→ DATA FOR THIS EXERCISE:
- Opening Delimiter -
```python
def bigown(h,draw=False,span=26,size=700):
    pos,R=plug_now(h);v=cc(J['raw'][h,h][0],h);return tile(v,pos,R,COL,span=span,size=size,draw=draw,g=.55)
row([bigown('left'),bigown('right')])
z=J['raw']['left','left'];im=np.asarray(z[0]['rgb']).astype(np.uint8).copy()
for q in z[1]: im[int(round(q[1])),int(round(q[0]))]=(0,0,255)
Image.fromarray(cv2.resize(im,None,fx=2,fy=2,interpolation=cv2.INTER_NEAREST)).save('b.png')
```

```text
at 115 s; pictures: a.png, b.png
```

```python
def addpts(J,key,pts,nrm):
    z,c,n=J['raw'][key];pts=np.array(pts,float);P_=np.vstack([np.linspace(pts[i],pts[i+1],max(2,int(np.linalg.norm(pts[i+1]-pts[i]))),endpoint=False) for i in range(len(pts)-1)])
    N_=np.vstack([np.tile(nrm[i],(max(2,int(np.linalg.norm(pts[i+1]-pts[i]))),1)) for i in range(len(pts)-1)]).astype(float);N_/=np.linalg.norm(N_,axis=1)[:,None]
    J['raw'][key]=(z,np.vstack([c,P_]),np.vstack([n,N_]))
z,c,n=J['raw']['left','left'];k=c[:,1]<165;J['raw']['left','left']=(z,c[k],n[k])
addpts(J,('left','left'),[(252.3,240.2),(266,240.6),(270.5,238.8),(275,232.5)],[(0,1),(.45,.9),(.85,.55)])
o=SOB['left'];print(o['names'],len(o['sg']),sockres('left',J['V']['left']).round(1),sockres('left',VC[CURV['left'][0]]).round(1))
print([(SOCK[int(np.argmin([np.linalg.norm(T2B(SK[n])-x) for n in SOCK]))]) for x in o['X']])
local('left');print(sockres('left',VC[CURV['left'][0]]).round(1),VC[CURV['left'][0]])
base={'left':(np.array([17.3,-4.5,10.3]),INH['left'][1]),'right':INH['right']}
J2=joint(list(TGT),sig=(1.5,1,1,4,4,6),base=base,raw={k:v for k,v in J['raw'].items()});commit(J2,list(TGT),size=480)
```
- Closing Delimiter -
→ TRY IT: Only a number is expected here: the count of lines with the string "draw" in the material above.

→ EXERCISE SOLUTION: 2